Overall, a complex bottom current regime controlled this CDS’s evolution. The large lateral migration observed in M is comparable in scale with large clinoform progradations. Furthermore, the internal sedimentary stacking of M appears similar to a transgression24. In SU2, the southward-flowing AABW core modulates the growth of M, causing it to migrate westward. This process resembles that of other asymmetric drifts described along the margin (Fig. 4D)15,18. The southward flow also maintains E as an area of non-deposition. The lateral upslope migration of M increasingly confines C, and by SU3, exhibits a westward shift into C. In contrast to other giant drifts in the region however, M shows no vertical growth18. The deeper AABW/CDW interface at this time appears to have imposed a vertical height limit on the CDS similar to that proposed for the Zambezi drift11. Secondary oceanographic processes, such as internal waves at this location, may cause enhanced erosion of the steep basinward flank of M8. Interestingly, these internal waves may represent a boundary similar to the ‘wave base’ in conventional progradational settings (Fig. 4D).
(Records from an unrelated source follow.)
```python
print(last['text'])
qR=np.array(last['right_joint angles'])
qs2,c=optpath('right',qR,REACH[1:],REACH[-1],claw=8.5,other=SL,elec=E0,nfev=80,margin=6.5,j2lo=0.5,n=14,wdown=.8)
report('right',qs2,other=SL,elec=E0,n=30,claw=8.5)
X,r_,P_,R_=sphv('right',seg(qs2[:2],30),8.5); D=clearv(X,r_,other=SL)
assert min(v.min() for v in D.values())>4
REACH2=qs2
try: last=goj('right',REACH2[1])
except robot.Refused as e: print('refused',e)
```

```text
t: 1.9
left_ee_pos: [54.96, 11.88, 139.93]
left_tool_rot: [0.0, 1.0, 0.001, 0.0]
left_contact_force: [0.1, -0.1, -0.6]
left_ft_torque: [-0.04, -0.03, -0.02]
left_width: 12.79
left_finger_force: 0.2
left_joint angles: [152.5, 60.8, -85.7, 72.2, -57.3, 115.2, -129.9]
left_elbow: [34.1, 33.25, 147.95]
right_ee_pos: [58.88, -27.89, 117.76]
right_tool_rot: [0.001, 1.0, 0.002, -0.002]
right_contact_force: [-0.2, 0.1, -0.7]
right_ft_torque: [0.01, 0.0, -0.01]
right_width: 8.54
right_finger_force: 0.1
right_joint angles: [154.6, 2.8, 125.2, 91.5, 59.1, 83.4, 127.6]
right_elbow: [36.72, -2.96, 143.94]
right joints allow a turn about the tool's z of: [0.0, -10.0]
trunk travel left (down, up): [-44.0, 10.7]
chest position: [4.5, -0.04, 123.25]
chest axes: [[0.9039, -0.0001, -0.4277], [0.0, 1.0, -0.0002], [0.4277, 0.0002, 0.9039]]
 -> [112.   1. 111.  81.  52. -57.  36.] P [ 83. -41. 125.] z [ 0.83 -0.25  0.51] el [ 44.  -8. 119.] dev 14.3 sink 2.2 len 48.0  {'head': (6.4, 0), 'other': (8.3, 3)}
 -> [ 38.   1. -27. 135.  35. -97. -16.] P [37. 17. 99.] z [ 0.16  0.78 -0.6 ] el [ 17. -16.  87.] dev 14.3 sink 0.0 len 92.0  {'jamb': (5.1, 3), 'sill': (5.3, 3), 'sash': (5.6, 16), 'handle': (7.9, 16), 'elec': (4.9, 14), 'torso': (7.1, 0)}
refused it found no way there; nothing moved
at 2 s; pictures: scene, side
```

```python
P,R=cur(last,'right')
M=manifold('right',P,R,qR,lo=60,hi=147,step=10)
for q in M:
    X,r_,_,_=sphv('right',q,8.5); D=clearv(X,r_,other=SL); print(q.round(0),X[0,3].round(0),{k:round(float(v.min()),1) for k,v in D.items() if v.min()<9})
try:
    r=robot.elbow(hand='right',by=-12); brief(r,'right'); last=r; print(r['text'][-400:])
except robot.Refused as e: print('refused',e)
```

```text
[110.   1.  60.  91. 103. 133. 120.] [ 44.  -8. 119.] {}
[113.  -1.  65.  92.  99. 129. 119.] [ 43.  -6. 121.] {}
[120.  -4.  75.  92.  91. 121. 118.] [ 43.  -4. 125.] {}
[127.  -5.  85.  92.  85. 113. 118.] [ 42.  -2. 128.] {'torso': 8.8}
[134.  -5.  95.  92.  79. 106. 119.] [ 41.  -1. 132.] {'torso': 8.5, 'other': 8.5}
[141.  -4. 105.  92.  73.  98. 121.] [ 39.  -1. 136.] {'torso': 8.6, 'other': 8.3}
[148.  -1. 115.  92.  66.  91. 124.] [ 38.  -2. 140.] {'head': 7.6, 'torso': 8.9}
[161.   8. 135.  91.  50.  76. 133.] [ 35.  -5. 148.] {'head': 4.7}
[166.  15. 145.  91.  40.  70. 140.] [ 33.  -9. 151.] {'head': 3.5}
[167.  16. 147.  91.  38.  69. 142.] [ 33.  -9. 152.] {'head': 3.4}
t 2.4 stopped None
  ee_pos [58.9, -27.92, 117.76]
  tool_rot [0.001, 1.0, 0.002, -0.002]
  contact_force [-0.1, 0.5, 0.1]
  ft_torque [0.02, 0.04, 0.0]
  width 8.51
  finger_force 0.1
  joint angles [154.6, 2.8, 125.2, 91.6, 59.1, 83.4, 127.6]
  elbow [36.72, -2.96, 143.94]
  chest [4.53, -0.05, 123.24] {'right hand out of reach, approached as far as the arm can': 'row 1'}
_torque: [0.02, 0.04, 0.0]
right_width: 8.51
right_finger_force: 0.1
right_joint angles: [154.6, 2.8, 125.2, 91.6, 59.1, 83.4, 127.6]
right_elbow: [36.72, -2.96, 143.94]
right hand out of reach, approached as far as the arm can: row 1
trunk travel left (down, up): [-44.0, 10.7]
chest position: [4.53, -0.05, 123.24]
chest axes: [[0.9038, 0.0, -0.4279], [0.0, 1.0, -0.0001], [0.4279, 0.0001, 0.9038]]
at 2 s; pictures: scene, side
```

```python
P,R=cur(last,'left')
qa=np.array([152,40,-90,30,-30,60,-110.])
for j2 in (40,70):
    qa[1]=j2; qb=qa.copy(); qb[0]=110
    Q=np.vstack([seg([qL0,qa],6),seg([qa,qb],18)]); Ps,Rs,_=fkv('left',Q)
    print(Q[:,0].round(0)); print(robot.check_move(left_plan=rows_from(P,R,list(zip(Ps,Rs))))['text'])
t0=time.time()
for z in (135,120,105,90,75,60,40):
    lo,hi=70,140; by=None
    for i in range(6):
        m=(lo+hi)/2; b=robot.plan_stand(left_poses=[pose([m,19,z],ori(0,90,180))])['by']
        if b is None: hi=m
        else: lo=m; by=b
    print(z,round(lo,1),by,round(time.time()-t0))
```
The enhanced erosion may cause decreasing reflection gradients within M as accommodation space beneath the interface declines and the CDS deactivates (Fig. 4C).

Conclusion

This study describes a contourite depositional system that exhibits the upslope lateral migration of large sedimentary bodies from Oligocene to middle Miocene times. The migration occurred due to global oceanographic changes and local bottom current processes and appears to have some similarities to major ‘clinoform’ progradations. The findings presented here carry implications for sedimentary basin analysis and paleoceanographic reconstructions.